墙上的孩子照片被冷光照亮,孩子的笑停在那一瞬,太清晰,太不合时宜。苏蓉听见自己的心里有个声音,低而坚硬:“如果这是你妹妹的钥匙,你就有选择。”她的手指忽然用力,指尖把金属嵌进掌心。
冯梓的眼睛眯成两条缝,像准备切下一片黑暗。他慢慢抬起手,那只手的掌心纹路像旧地图,指向苏蓉。门缝里那个人影没有移动,只是那敲击声又开始了,节奏变得更急——三下,停,五下,停。

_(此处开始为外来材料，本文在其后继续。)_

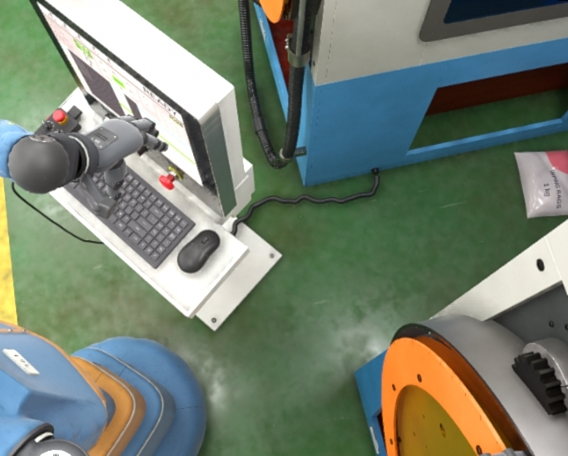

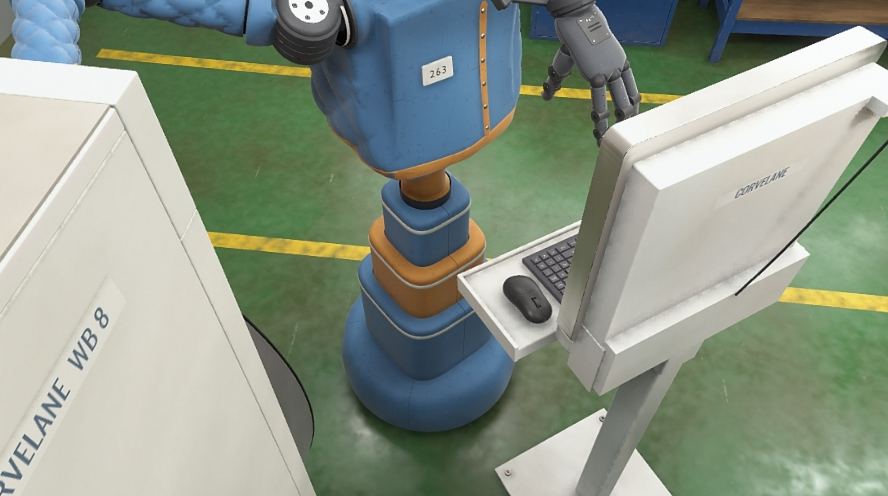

钥匙在苏蓉掌心里沉甸甸的。她知道,这一瞬的决定会改变很多事。外头的敲击像时钟,像判决的鼓点。她的唇角没有笑,但也不是哭。她的声音低到几乎只给自己听:“开门的不是钥匙,是勇气。”
冯梓没有笑,他的手一瞬间伸出。就在他的手指要碰到钥匙的瞬间,门外响起了一个名字——不是冯梓,也不是苏蓉,而是一个她以为早已忘记的名字,像刀一样把空气割开:“小凡?”